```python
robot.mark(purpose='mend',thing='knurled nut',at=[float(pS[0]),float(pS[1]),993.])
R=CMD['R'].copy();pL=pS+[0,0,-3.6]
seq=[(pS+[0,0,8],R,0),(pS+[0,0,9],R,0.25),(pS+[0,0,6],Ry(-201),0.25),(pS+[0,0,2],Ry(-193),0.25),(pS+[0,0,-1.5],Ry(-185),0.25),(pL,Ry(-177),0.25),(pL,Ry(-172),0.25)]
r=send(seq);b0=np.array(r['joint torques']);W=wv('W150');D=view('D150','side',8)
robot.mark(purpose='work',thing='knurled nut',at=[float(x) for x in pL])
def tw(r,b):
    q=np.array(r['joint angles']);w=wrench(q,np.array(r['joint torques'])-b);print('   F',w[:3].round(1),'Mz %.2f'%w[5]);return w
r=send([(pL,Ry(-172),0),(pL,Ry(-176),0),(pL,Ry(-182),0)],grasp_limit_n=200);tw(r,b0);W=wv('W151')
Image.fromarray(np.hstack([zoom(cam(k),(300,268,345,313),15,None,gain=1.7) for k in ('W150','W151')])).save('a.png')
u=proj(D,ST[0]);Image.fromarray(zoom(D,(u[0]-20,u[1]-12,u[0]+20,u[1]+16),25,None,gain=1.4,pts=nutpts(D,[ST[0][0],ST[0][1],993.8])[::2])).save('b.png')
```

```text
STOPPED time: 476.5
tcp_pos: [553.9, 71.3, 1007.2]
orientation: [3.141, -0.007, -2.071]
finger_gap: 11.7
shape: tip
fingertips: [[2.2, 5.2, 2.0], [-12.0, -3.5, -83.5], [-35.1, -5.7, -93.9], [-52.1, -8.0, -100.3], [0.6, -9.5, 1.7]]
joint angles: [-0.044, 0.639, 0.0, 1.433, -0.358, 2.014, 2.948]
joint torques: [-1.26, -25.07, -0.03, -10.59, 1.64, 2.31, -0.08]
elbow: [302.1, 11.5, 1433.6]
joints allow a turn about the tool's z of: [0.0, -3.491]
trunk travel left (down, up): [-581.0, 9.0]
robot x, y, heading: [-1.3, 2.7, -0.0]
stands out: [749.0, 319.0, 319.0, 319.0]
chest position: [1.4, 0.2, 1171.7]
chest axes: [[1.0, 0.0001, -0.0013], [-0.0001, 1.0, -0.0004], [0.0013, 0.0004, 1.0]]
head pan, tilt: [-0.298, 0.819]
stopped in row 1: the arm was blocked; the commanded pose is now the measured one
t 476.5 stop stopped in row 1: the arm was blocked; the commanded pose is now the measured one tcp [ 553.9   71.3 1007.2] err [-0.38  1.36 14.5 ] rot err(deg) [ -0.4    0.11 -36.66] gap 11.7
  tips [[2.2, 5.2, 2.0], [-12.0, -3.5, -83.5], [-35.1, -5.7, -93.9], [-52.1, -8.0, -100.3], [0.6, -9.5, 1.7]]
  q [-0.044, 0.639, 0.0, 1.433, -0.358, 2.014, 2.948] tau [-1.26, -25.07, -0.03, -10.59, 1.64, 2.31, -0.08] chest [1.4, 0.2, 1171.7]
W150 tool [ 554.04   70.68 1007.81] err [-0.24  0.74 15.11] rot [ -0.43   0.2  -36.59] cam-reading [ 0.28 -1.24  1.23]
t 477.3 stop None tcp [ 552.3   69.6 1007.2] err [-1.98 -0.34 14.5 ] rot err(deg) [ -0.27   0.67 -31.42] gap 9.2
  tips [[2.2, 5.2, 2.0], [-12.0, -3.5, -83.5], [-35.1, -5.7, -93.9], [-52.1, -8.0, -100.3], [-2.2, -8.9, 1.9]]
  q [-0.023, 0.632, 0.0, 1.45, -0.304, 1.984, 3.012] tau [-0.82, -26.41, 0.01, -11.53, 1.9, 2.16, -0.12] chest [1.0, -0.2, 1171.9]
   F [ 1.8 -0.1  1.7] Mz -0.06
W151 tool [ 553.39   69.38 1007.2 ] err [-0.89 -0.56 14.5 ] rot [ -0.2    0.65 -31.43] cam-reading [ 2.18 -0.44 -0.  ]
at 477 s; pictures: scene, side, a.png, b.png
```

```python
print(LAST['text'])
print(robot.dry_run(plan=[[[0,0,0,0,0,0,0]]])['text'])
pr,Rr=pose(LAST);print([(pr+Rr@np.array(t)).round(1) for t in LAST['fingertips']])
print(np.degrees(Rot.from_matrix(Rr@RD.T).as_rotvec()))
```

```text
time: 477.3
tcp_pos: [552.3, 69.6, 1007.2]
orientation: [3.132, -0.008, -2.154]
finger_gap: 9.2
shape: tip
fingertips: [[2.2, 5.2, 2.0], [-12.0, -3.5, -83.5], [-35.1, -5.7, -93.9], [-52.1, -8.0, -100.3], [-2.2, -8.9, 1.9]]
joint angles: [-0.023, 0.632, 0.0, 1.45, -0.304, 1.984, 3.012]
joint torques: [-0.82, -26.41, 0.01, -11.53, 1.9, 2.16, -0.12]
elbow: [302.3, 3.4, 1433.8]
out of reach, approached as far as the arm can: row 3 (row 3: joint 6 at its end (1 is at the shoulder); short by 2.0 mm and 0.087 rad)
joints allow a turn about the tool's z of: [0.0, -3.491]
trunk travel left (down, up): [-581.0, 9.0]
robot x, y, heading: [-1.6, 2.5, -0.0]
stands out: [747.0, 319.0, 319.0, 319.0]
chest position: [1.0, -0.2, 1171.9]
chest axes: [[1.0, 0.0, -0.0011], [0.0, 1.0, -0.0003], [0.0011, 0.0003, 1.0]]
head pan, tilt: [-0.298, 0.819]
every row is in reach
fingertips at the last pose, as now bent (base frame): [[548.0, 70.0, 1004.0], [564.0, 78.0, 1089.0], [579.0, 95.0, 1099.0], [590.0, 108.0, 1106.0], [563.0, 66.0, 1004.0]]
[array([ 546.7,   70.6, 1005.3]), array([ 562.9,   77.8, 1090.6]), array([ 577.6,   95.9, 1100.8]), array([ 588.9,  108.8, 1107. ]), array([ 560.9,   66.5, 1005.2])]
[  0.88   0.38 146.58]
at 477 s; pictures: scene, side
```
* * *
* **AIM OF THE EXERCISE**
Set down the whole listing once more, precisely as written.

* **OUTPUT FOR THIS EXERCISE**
```python
robot.mark(purpose='mend',thing='knurled nut',at=[float(pS[0]),float(pS[1]),993.])
R=CMD['R'].copy();pL=pS+[0,0,-3.6]
seq=[(pS+[0,0,8],R,0),(pS+[0,0,9],R,0.25),(pS+[0,0,6],Ry(-201),0.25),(pS+[0,0,2],Ry(-193),0.25),(pS+[0,0,-1.5],Ry(-185),0.25),(pL,Ry(-177),0.25),(pL,Ry(-172),0.25)]
r=send(seq);b0=np.array(r['joint torques']);W=wv('W150');D=view('D150','side',8)
robot.mark(purpose='work',thing='knurled nut',at=[float(x) for x in pL])
def tw(r,b):
    q=np.array(r['joint angles']);w=wrench(q,np.array(r['joint torques'])-b);print('   F',w[:3].round(1),'Mz %.2f'%w[5]);return w
r=send([(pL,Ry(-172),0),(pL,Ry(-176),0),(pL,Ry(-182),0)],grasp_limit_n=200);tw(r,b0);W=wv('W151')
Image.fromarray(np.hstack([zoom(cam(k),(300,268,345,313),15,None,gain=1.7) for k in ('W150','W151')])).save('a.png')
u=proj(D,ST[0]);Image.fromarray(zoom(D,(u[0]-20,u[1]-12,u[0]+20,u[1]+16),25,None,gain=1.4,pts=nutpts(D,[ST[0][0],ST[0][1],993.8])[::2])).save('b.png')
```

```text
STOPPED time: 476.5
tcp_pos: [553.9, 71.3, 1007.2]
orientation: [3.141, -0.007, -2.071]
finger_gap: 11.7
shape: tip
fingertips: [[2.2, 5.2, 2.0], [-12.0, -3.5, -83.5], [-35.1, -5.7, -93.9], [-52.1, -8.0, -100.3], [0.6, -9.5, 1.7]]
joint angles: [-0.044, 0.639, 0.0, 1.433, -0.358, 2.014, 2.948]
joint torques: [-1.26, -25.07, -0.03, -10.59, 1.64, 2.31, -0.08]
elbow: [302.1, 11.5, 1433.6]
joints allow a turn about the tool's z of: [0.0, -3.491]
trunk travel left (down, up): [-581.0, 9.0]
robot x, y, heading: [-1.3, 2.7, -0.0]
stands out: [749.0, 319.0, 319.0, 319.0]
chest position: [1.4, 0.2, 1171.7]
chest axes: [[1.0, 0.0001, -0.0013], [-0.0001, 1.0, -0.0004], [0.0013, 0.0004, 1.0]]
head pan, tilt: [-0.298, 0.819]
stopped in row 1: the arm was blocked; the commanded pose is now the measured one
t 476.5 stop stopped in row 1: the arm was blocked; the commanded pose is now the measured one tcp [ 553.9   71.3 1007.2] err [-0.38  1.36 14.5 ] rot err(deg) [ -0.4    0.11 -36.66] gap 11.7
  tips [[2.2, 5.2, 2.0], [-12.0, -3.5, -83.5], [-35.1, -5.7, -93.9], [-52.1, -8.0, -100.3], [0.6, -9.5, 1.7]]
  q [-0.044, 0.639, 0.0, 1.433, -0.358, 2.014, 2.948] tau [-1.26, -25.07, -0.03, -10.59, 1.64, 2.31, -0.08] chest [1.4, 0.2, 1171.7]
W150 tool [ 554.04   70.68 1007.81] err [-0.24  0.74 15.11] rot [ -0.43   0.2  -36.59] cam-reading [ 0.28 -1.24  1.23]
t 477.3 stop None tcp [ 552.3   69.6 1007.2] err [-1.98 -0.34 14.5 ] rot err(deg) [ -0.27   0.67 -31.42] gap 9.2
  tips [[2.2, 5.2, 2.0], [-12.0, -3.5, -83.5], [-35.1, -5.7, -93.9], [-52.1, -8.0, -100.3], [-2.2, -8.9, 1.9]]
  q [-0.023, 0.632, 0.0, 1.45, -0.304, 1.984, 3.012] tau [-0.82, -26.41, 0.01, -11.53, 1.9, 2.16, -0.12] chest [1.0, -0.2, 1171.9]
   F [ 1.8 -0.1  1.7] Mz -0.06
W151 tool [ 553.39   69.38 1007.2 ] err [-0.89 -0.56 14.5 ] rot [ -0.2    0.65 -31.43] cam-reading [ 2.18 -0.44 -0.  ]
at 477 s; pictures: scene, side, a.png, b.png
```

```python
print(LAST['text'])
print(robot.dry_run(plan=[[[0,0,0,0,0,0,0]]])['text'])
pr,Rr=pose(LAST);print([(pr+Rr@np.array(t)).round(1) for t in LAST['fingertips']])
print(np.degrees(Rot.from_matrix(Rr@RD.T).as_rotvec()))
```

```text
time: 477.3
tcp_pos: [552.3, 69.6, 1007.2]
orientation: [3.132, -0.008, -2.154]
finger_gap: 9.2
shape: tip
fingertips: [[2.2, 5.2, 2.0], [-12.0, -3.5, -83.5], [-35.1, -5.7, -93.9], [-52.1, -8.0, -100.3], [-2.2, -8.9, 1.9]]
joint angles: [-0.023, 0.632, 0.0, 1.45, -0.304, 1.984, 3.012]
joint torques: [-0.82, -26.41, 0.01, -11.53, 1.9, 2.16, -0.12]
elbow: [302.3, 3.4, 1433.8]
out of reach, approached as far as the arm can: row 3 (row 3: joint 6 at its end (1 is at the shoulder); short by 2.0 mm and 0.087 rad)
joints allow a turn about the tool's z of: [0.0, -3.491]
trunk travel left (down, up): [-581.0, 9.0]
robot x, y, heading: [-1.6, 2.5, -0.0]
stands out: [747.0, 319.0, 319.0, 319.0]
chest position: [1.0, -0.2, 1171.9]
chest axes: [[1.0, 0.0, -0.0011], [0.0, 1.0, -0.0003], [0.0011, 0.0003, 1.0]]
head pan, tilt: [-0.298, 0.819]
every row is in reach
fingertips at the last pose, as now bent (base frame): [[548.0, 70.0, 1004.0], [564.0, 78.0, 1089.0], [579.0, 95.0, 1099.0], [590.0, 108.0, 1106.0], [563.0, 66.0, 1004.0]]
[array([ 546.7,   70.6, 1005.3]), array([ 562.9,   77.8, 1090.6]), array([ 577.6,   95.9, 1100.8]), array([ 588.9,  108.8, 1107. ]), array([ 560.9,   66.5, 1005.2])]
[  0.88   0.38 146.58]
at 477 s; pictures: scene, side
```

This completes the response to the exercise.